Pruning Ornamental Trees and Shrubs

It was brought home to me one afternoon as I looked out my bedroom window to see if I could find any flower buds on my Magnolia campbellii that bloomed so heavily last year. I saw no newer buds but I did notice some of my other plants were taking up much more space than they should and some were getting shaggy. Pruning ornamental shrubs and trees calls for all of the same tools that are used for roses and fruit trees, plus a good pair of hedge shears.

Cuts on ornamentals may need to be coated with a tree seal just as those on roses and fruit trees do. On checking my tree seal I found it a bit thick for good spreading so using a strong wooden, ladle I added water, beating in a little at a time, until the black mixture was the consistency of honey. Then it could be painted on the wound with a brush without running down the branch.

My first task was the pruning of the Osmanthus fragrans, or sweet olive, just outside the bedroom window. It had been passed over the last two years and was getting quite shaggy. My plant is approximately 10 feet high and I usually keep it about three feet wide. Now, a foot must be removed from each side and the front. Using the hedge shears I started at the bottom and clipped the sides until they were even and fitted into the wall space they were supposed to cover.
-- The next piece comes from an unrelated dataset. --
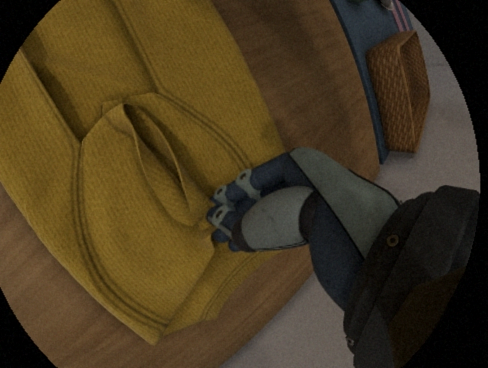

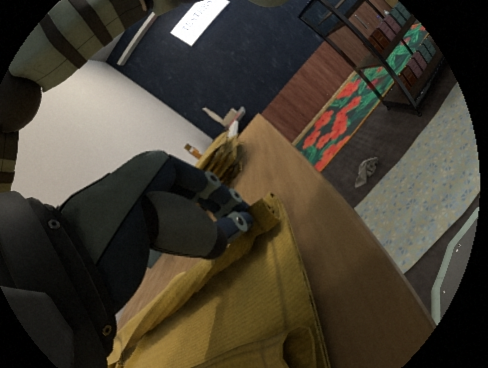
The top had to be cut back with toppers as the upward growing branches were too large for the clippers. To keep this plant under control, the correct way I should have spent some of my summer pinching out the stem ends to make the growth more compact.
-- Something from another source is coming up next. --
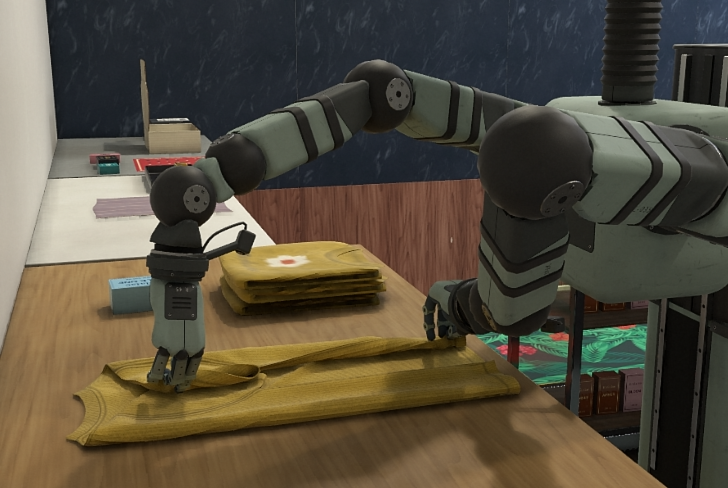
My Arbutus uneda, aka strawberry tree, is planted at the corner of my drive so neither I nor my neighbor can see to enter the street safely when it gets too large. Paint the wounds to control disease germs floating in the air. On this shrub I use the loppers and remove one branch at a time, shaping, training and thinning as I work. This plant has a beautiful stem pattern and it is a shame to hide this beauty.

Trained as a multiple trunk small tree this plant is outstanding. Dead branches should be cut out as soon as they are noticed. Arbutus menzleli, or madrone, should also be trimmed now but prune only to keep the head symmetrical.

Pruning Choisya

My Choisya ternata has gotten completely out of hand as we planted a Japanese maple near by and it has caused the Choisya to reach but for more light. This evergreen shrub that perfumes the air so wonderfully in spring can be pruned very hard and it will come back beautifully. The best time to prune, this shrub is immediately after it flowers.

Start by thinning out the older branches in the center to encourage new growths. When-this is done shorten the remaining branches, making the cut just above an eye to bring it down to the height desired. It will be bare for a time but it is a fast grower. Almost before you realize it the ends will be covered with leaf fans. While there is space to work it is a good idea, to loosen the soil a bit, give the plant a liberal dressing of fertilizer and water it in. If the tips are pinched during the growing season to keep the plant shapely, heavy pruning will not be needed.

Pruning Clematis

I also grow a number of clematis. Because of my love of color I have chosen the types that bloom in both spring and summer. I cut the vines back to within two feet of the ground when I want to keep a plant just fence high (about five feet) but in one area we wish it to climb over to a second fence about four feet away. In this instance I train a couple of leaders on plastic-coated wire as far as they will go and cut back any other branches.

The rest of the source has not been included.